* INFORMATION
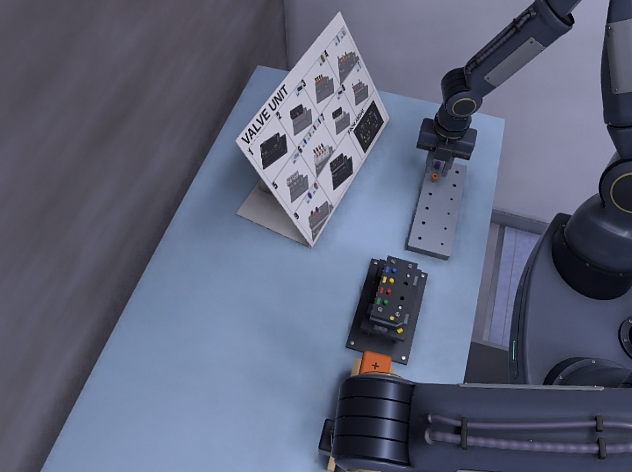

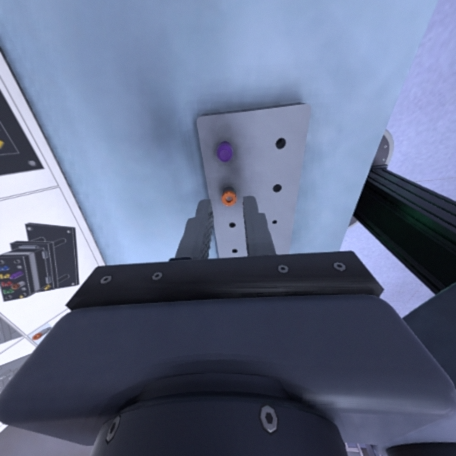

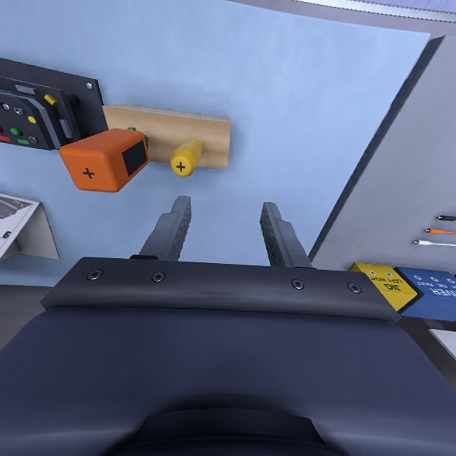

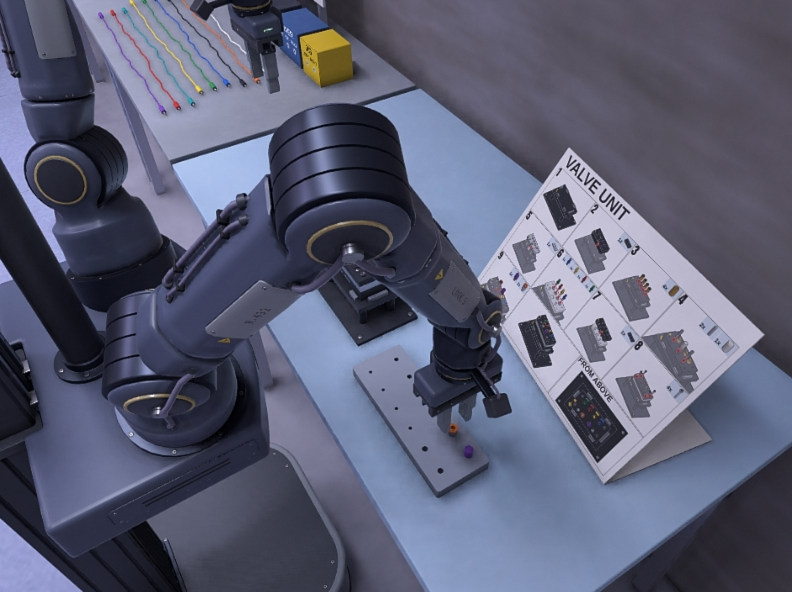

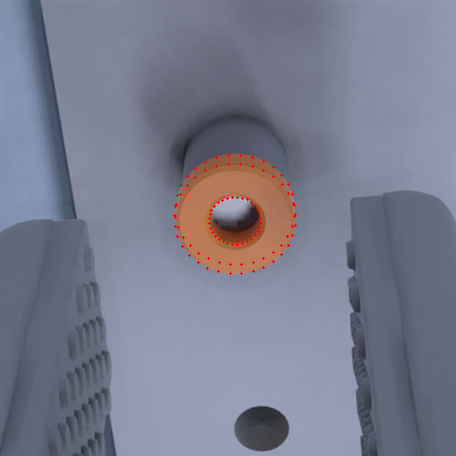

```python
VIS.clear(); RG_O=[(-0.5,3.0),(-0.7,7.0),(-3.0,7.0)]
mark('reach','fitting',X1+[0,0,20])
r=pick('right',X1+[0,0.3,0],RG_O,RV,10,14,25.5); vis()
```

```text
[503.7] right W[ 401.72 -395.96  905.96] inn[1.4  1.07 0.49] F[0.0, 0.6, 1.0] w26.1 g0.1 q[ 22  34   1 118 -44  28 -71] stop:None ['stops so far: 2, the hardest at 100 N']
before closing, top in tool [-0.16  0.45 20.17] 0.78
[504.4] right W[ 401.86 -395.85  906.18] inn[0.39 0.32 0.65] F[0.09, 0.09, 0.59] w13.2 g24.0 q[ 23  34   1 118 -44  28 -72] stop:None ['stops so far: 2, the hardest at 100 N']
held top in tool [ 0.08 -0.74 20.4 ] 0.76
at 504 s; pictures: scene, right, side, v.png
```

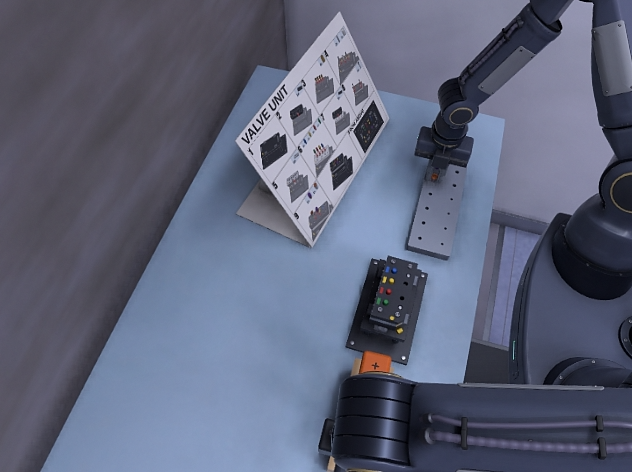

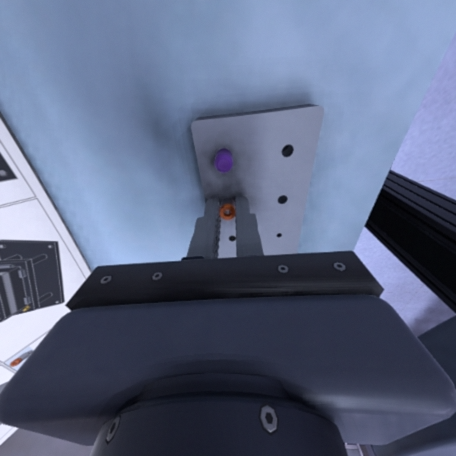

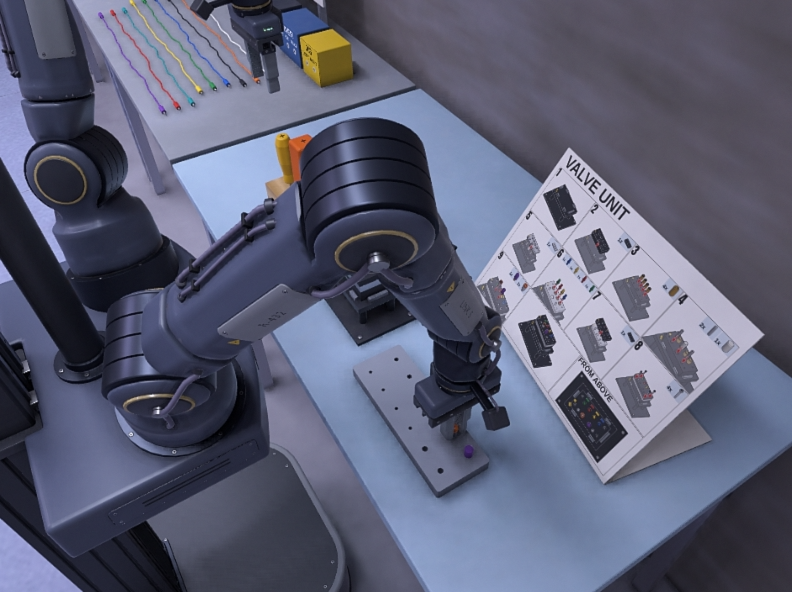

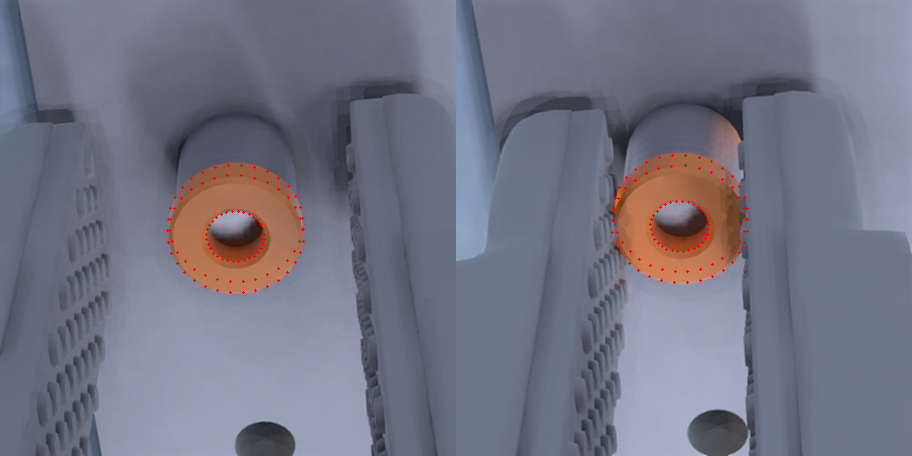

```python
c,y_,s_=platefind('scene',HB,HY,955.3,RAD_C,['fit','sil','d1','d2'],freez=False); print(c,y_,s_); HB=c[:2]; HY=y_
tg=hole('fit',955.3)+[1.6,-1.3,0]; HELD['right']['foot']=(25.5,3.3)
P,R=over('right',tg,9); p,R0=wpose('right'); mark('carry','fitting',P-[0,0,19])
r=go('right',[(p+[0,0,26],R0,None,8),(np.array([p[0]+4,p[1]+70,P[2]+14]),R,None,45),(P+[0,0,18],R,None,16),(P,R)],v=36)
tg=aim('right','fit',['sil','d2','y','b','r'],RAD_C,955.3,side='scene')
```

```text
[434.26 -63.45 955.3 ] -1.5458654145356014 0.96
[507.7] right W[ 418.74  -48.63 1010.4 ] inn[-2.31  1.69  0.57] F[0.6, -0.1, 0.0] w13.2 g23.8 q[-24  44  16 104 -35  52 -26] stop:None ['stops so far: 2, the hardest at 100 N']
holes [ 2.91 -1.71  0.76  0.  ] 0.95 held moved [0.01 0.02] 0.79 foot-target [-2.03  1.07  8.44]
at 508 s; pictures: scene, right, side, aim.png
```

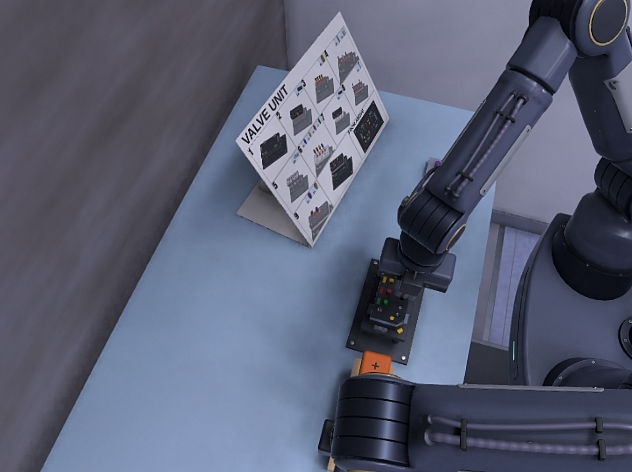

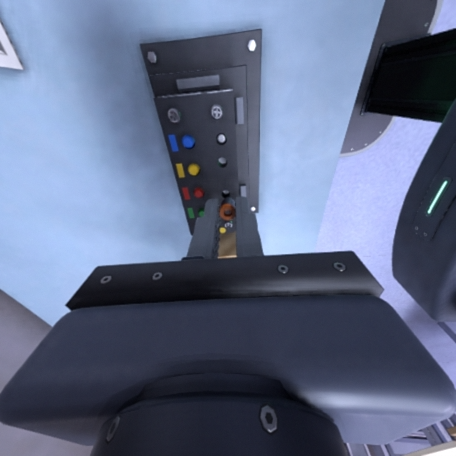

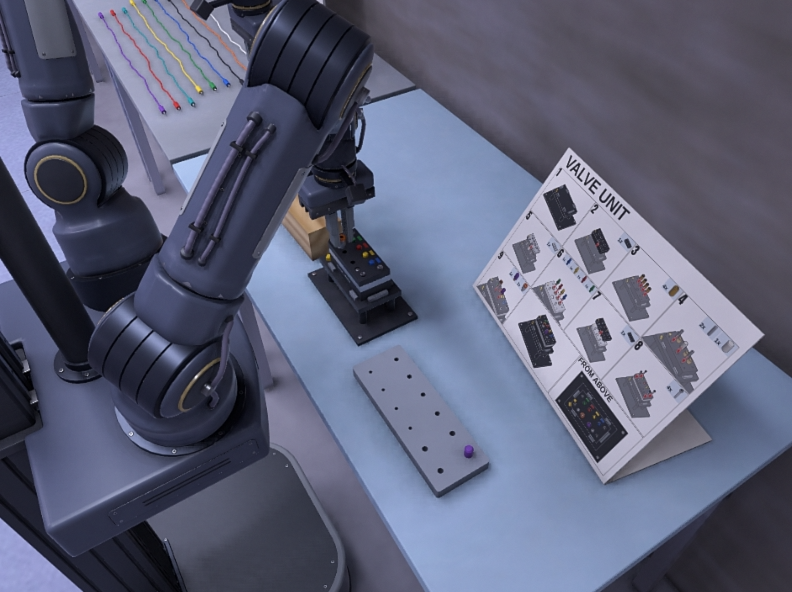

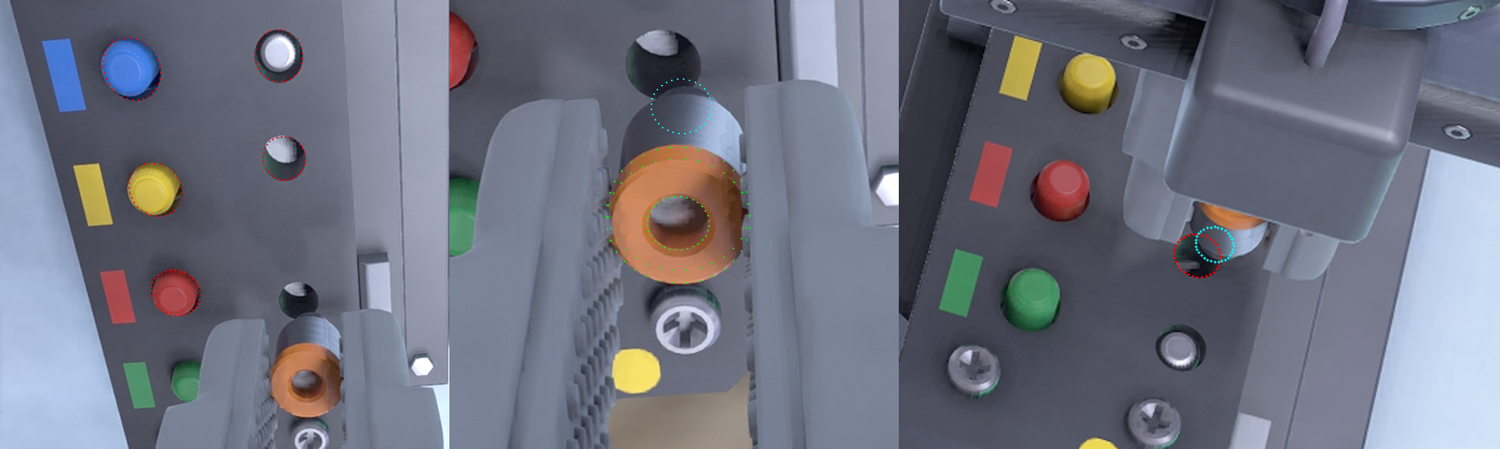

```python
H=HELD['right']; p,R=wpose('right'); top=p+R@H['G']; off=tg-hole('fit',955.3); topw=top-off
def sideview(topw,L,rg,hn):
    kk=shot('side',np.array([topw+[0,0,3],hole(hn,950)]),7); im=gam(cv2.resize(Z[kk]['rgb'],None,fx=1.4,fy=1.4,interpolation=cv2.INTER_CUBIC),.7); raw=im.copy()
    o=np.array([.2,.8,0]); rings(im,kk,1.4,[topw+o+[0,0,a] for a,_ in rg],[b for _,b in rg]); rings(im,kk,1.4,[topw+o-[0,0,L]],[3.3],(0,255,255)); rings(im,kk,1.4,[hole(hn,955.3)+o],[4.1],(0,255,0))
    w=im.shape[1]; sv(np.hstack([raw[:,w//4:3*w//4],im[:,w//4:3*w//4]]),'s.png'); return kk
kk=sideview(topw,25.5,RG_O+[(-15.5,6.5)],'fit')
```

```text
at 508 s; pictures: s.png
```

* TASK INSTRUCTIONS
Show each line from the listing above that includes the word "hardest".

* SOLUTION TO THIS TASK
[503.7] right W[ 401.72 -395.96  905.96] inn[1.4  1.07 0.49] F[0.0, 0.6, 1.0] w26.1 g0.1 q[ 22  34   1 118 -44  28 -71] stop:None ['stops so far: 2, the hardest at 100 N']
[504.4] right W[ 401.86 -395.85  906.18] inn[0.39 0.32 0.65] F[0.09, 0.09, 0.59] w13.2 g24.0 q[ 23  34   1 118 -44  28 -72] stop:None ['stops so far: 2, the hardest at 100 N']
[507.7] right W[ 418.74  -48.63 1010.4 ] inn[-2.31  1.69  0.57] F[0.6, -0.1, 0.0] w13.2 g23.8 q[-24  44  16 104 -35  52 -26] stop:None ['stops so far: 2, the hardest at 100 N']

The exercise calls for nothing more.